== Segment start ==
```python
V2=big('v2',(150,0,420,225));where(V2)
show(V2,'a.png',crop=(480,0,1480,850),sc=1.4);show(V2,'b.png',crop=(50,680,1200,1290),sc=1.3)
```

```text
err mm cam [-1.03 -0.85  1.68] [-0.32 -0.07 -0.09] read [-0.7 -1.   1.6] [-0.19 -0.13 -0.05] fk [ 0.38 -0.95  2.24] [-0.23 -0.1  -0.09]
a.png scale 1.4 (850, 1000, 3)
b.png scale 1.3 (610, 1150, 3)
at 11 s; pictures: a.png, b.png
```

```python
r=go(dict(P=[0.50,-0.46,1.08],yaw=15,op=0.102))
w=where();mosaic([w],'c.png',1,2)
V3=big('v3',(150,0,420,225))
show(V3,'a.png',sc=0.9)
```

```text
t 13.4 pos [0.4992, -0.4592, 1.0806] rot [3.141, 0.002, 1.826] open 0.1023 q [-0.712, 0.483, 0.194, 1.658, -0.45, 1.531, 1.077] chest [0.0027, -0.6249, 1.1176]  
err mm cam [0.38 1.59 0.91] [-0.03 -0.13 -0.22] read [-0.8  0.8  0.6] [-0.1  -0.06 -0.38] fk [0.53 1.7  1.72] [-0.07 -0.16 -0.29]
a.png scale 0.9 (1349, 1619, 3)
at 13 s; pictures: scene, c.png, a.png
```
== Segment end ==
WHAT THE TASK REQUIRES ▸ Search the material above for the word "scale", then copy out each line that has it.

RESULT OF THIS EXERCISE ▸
a.png scale 1.4 (850, 1000, 3)
b.png scale 1.3 (610, 1150, 3)
a.png scale 0.9 (1349, 1619, 3)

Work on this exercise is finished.